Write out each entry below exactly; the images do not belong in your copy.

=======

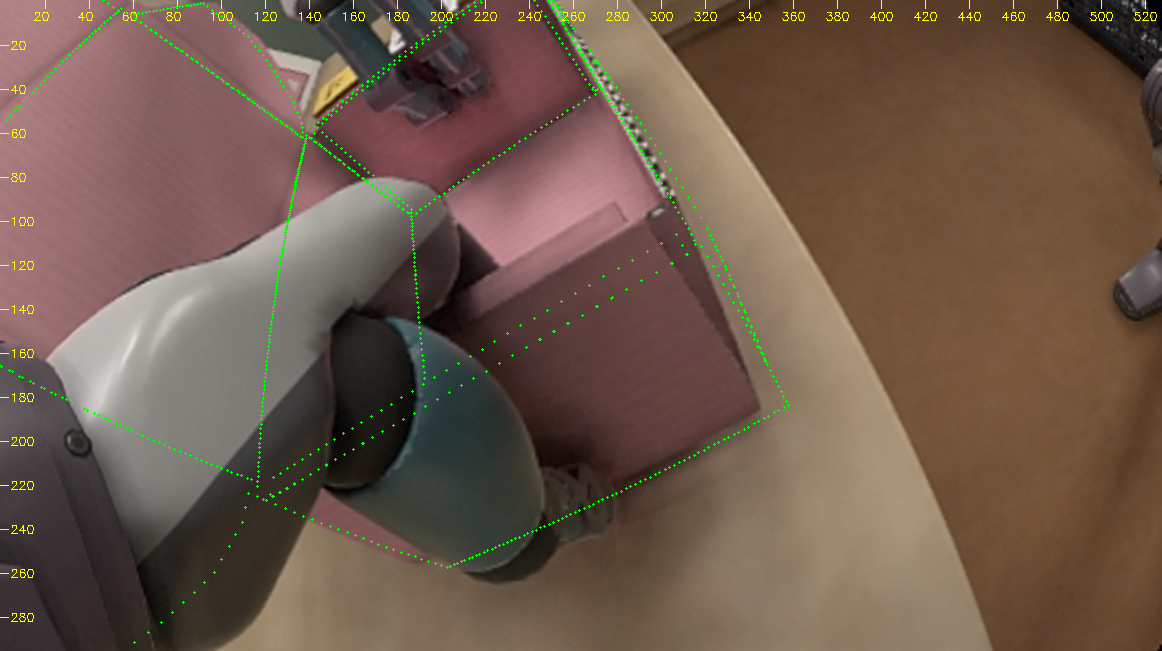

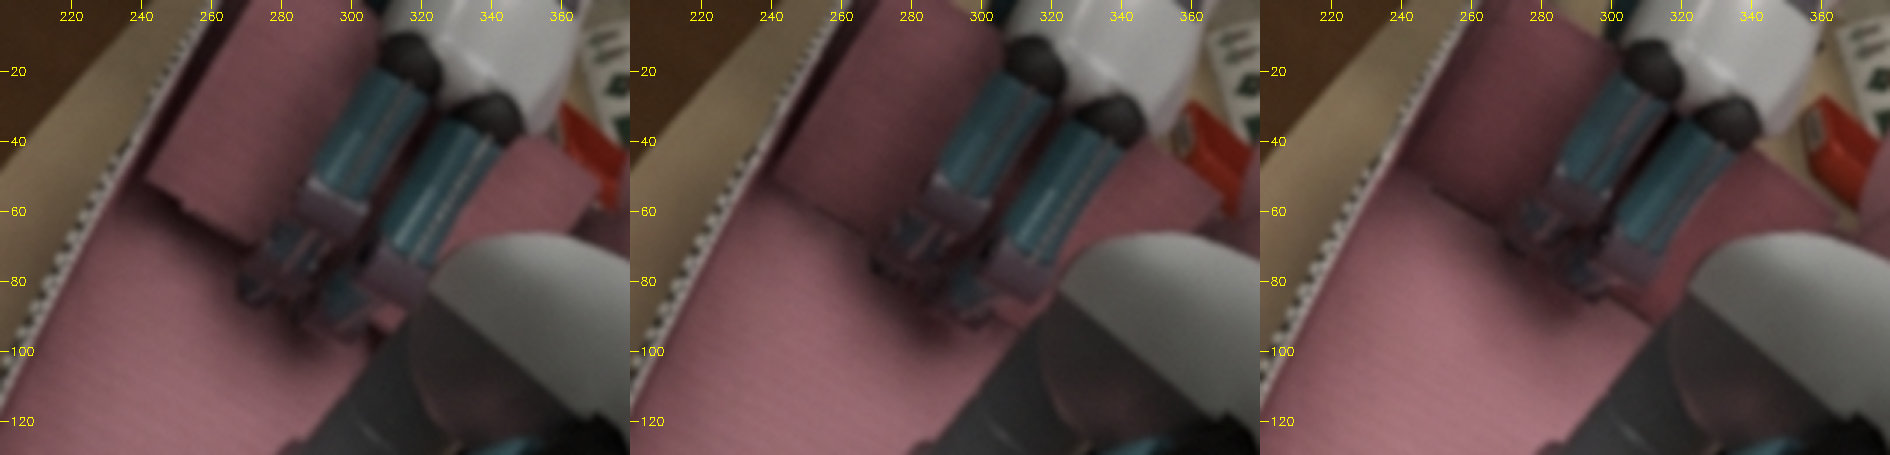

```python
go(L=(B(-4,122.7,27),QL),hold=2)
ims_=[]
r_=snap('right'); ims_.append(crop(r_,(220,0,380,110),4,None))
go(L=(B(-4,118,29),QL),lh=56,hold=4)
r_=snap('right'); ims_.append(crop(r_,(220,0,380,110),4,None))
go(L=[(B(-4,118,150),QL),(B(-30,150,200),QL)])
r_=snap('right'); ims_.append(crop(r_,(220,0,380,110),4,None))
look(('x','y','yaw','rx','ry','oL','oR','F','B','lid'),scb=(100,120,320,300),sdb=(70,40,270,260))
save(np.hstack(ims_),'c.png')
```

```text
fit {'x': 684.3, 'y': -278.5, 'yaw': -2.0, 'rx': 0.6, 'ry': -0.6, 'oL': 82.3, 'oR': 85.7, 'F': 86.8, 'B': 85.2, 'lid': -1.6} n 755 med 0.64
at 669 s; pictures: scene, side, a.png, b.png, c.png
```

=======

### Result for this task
```python
go(L=(B(-4,122.7,27),QL),hold=2)
ims_=[]
r_=snap('right'); ims_.append(crop(r_,(220,0,380,110),4,None))
go(L=(B(-4,118,29),QL),lh=56,hold=4)
r_=snap('right'); ims_.append(crop(r_,(220,0,380,110),4,None))
go(L=[(B(-4,118,150),QL),(B(-30,150,200),QL)])
r_=snap('right'); ims_.append(crop(r_,(220,0,380,110),4,None))
look(('x','y','yaw','rx','ry','oL','oR','F','B','lid'),scb=(100,120,320,300),sdb=(70,40,270,260))
save(np.hstack(ims_),'c.png')
```

```text
fit {'x': 684.3, 'y': -278.5, 'yaw': -2.0, 'rx': 0.6, 'ry': -0.6, 'oL': 82.3, 'oR': 85.7, 'F': 86.8, 'B': 85.2, 'lid': -1.6} n 755 med 0.64
at 669 s; pictures: scene, side, a.png, b.png, c.png
```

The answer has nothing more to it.